Der Optimierungszwang macht selbst vor Kühen nicht halt
In der Galerie 5020 zeigen Salzburger Künstler, wie Kunst auf neoliberale Tendenzen unserer Gesellschaft reagieren kann.
Das Kunstwerk hängt an einer Säule und erinnert an das Innere einer Autowaschanlage. Beate Ronacher fand diese „Kuhputzmaschine“im Lagerhaus, lieh sie sich aus und fügte sie mit Kunst-Kuhhaufen zu einer Installation zusammen. „Die Maschine wird zur Optimierung der Produktivität von Kühen benutzt“, erzählt die Tennengauerin, die beim Performancekollektiv Gelatin in Linz studiert.
Ronachers „Kuhputzmaschine“fügt sich wunderbar in die Ausstellung „Durch das Raue zu den Sternen“in der Salzburger Galerie 5020. Ein Thema der Gruppenschau ist die (Selbst-)Optimierung, die in unserer Gesellschaft omnipräsent ist. Auch Ulrike Lienbacher hat sich mit Optimierung auseinandergesetzt:
Dutzende Hanteln aus Porzellan ließ sich die Salzburger Künstlerin von der Wiener Porzellanmanufaktur Augarten nachbilden und formiert sie am Boden wie im Fitnessstudio. „Das Selbstgefällige des Porzellans passt ebenso zum hochtrainierten Körper wie das Fragile des Werkstoffs“, sagt Ulrike Lienbacher. Auf einem Bildschirm spricht ein Motivationscoach über Optimierungsmethoden. Sie habe im Vorfeld der Videoinstallation mit Skisprunglegende Toni Innauer Kontakt aufgenommen, erzählt Ulrike Lienbacher: „Kunst- und Sportsystem sind jedoch nicht kompatibel. Künstler können kein so klares Ziel definieren wie Sportler.“
Didi Neidhart nutzt die analoge Methode des Flugzettels, um „neoliberale Begrifflichkeiten“mit der Kunst des Scheiterns in Bezug zu bringen. Aus dem Kontext gelöst, wird die Sinnlosigkeit dieser Wortschöpfungen deutlich gemacht. „Die Arbeit wächst seit Jahren von Ausstellung zu Ausstellung“, sagt Neidhart über seine gelbe Zettelwand. Man scheitere daran, „instagramable“zu sein oder sein „Hobby zum Geschäftszweig“zu machen.
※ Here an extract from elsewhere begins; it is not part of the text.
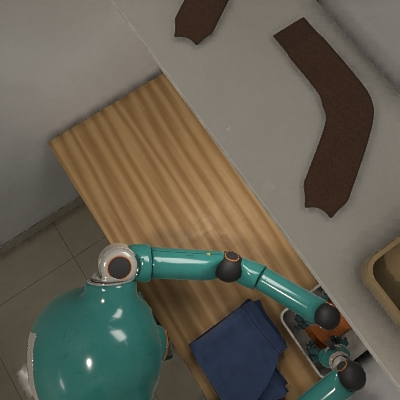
Das Dilettantische erheben Diana Barbosa Gil und Anna-Sofie Lugmeier zur Kunst. Die beiden Performancekünstlerinnen haben das bewusst amateurhafte Video „Cyborg Europa“rund um die griechische Sage von Europa gedreht – und erregten mit ihrem punkig-feministischen Ansatz an Originalschauplätzen Aufsehen. „Hier geht etwas zu Ende“, sagt Lugmeier im Video: „Der Stier, der Mann, die Frau, die Mutter – was kann man daran nicht verstehen?“Der Pinzgauer Peter
Fritzenwallner zeigt einen Dokumentarfilm über einen Hobbyastronomen, der seine eigene Sternwarte gebaut hat. Hier gelangt einer buchstäblich „durch das Raue zu den Sternen“. Und Christian Zwerschina, der mit weiteren Künstlern ein Atelier in Hallein betreibt, gibt mit Installationen aus Arbeitsgegenständen wie Sackrodel und Arbeitsmantel Rätsel auf.
„Die Ausstellung ist ein Heimspiel“, freut sich 5020-Leiterin Karolina Radenkovic über die hohe Dichte an jungen Künstlern aus Stadt und Land Salzburg. Gemäß dem Jahresmotto „Das kompromittierte Ich“würden heuer künftig Einzelausstellungen gezeigt.